Multiband effect on the magnetic resonance spectrum of pnictide superconductors

The magnetic resonance behavior which is directly probed by the inelastic neutron scattering (INS) spectroscopy gives valuable information about the pairing mechanism of the unconventional superconductors. In high-$T_c$ cuprate superconductors, INS exhibits a clear signature of a magnetic resonance mode in addition to its characteristic dispersive feature (known as ``hour-glass'' behavior) which are enhanced dramatically below $T_c$ and the mode energy scales universally with the SC gap amplitude. In a multiband unconventional superconductors, the situation is more complex due to the presence of multi-orbital band structure, multiple-SC gaps as well as possibilities of having multiple pairing symmetries.
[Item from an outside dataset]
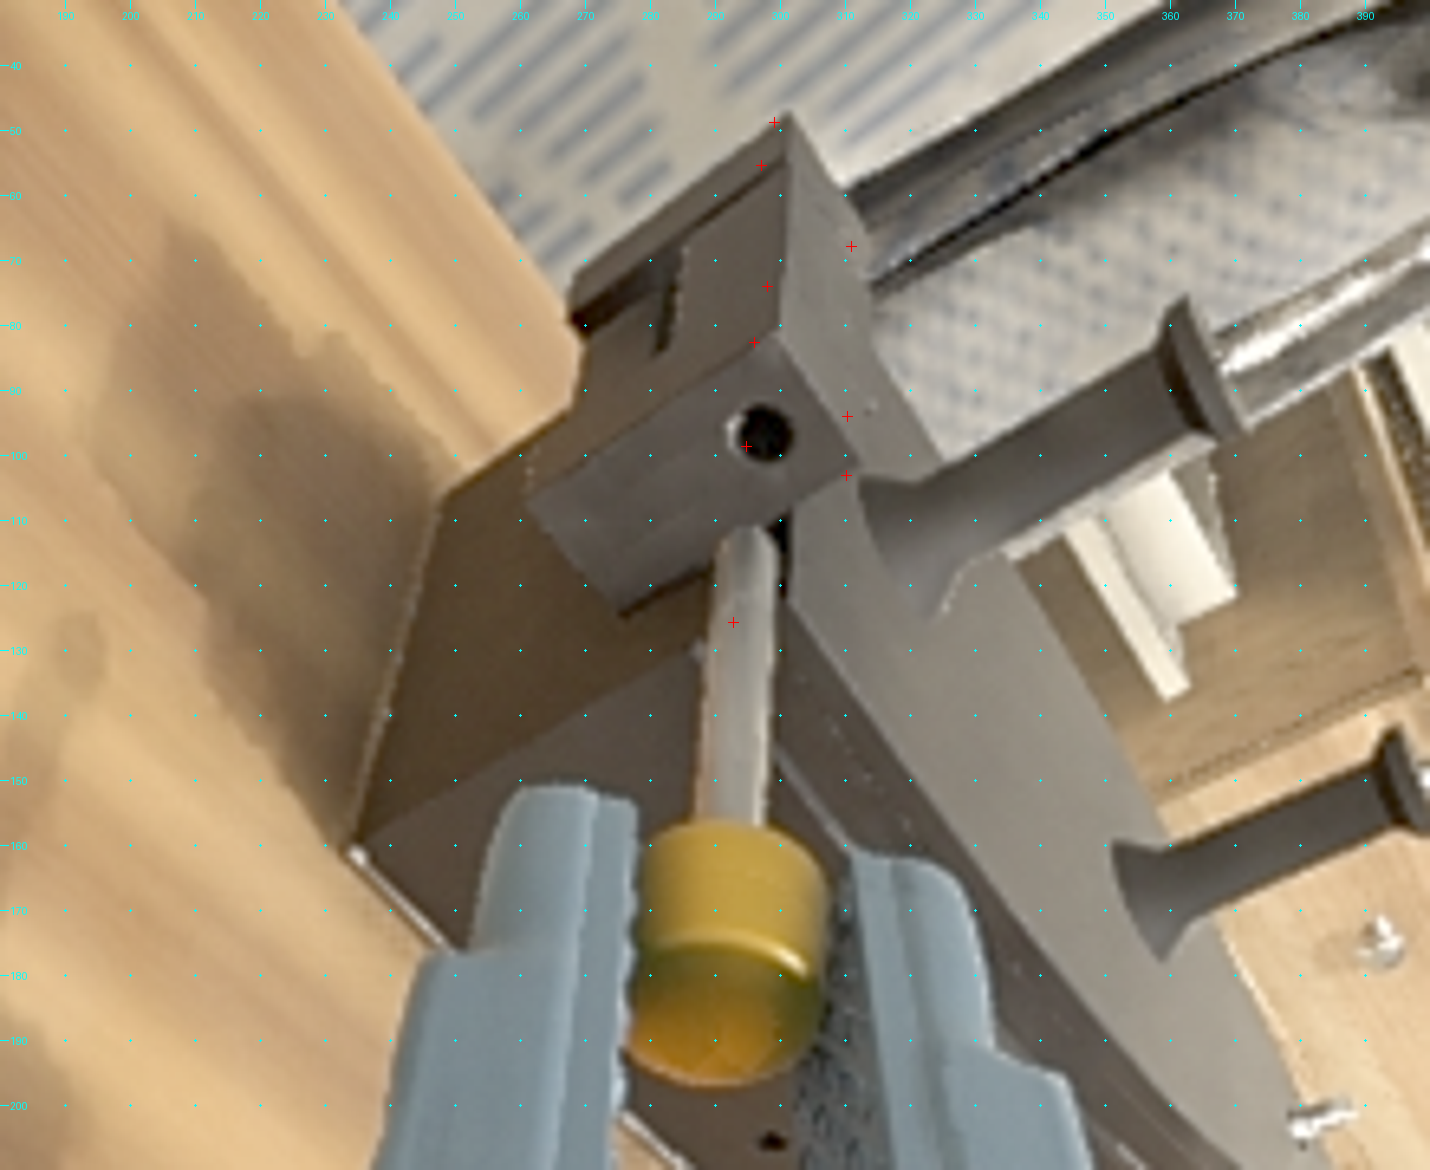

We calculate magnetic susceptibility to show how does the magnetic resonance mode and its dispersion evolve both in energy as well as in momentum as a function of doping in both electron and holed doped pnictide superconductors. The inputs in our calculations are the Fermi surface information from ARPES or LDA and experimental values of superconducting gaps. We find that the magnetic resonance behavior is dramatically different in pnictide than in cuprates. The effects of multiple orbitals, gaps and different pairing symmetry play an important role. We argue that doping dependence of the resonance spectra can be understood from the topological change of the Fermi surface and the gap magnitudes, in good accord with experiments.